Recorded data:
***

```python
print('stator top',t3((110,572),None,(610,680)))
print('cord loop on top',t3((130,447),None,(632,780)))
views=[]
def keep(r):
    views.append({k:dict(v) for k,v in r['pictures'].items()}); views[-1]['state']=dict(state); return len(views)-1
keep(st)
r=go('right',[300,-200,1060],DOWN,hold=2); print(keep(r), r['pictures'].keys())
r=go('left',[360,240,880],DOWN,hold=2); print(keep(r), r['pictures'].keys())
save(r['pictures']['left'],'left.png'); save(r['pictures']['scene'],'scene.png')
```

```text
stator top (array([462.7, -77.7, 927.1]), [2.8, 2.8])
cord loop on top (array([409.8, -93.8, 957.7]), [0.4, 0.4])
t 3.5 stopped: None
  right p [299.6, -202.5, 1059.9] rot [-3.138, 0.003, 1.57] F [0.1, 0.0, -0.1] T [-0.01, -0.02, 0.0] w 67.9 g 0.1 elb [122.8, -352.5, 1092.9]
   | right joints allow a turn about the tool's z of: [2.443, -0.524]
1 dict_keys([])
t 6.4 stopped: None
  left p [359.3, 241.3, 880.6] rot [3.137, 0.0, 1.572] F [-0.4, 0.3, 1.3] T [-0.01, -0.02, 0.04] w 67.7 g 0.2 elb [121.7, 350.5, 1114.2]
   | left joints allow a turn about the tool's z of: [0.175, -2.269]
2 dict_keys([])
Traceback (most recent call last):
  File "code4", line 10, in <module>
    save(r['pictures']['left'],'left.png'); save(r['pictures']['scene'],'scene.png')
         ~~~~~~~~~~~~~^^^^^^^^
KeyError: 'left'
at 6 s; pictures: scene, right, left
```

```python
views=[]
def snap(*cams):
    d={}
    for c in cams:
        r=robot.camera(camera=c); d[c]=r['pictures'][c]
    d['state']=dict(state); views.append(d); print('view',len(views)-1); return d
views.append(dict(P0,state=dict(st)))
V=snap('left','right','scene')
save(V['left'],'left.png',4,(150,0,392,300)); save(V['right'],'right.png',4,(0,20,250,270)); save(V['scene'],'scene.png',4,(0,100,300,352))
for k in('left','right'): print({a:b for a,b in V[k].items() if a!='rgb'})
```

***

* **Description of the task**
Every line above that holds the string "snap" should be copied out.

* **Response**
def snap(*cams):
V=snap('left','right','scene')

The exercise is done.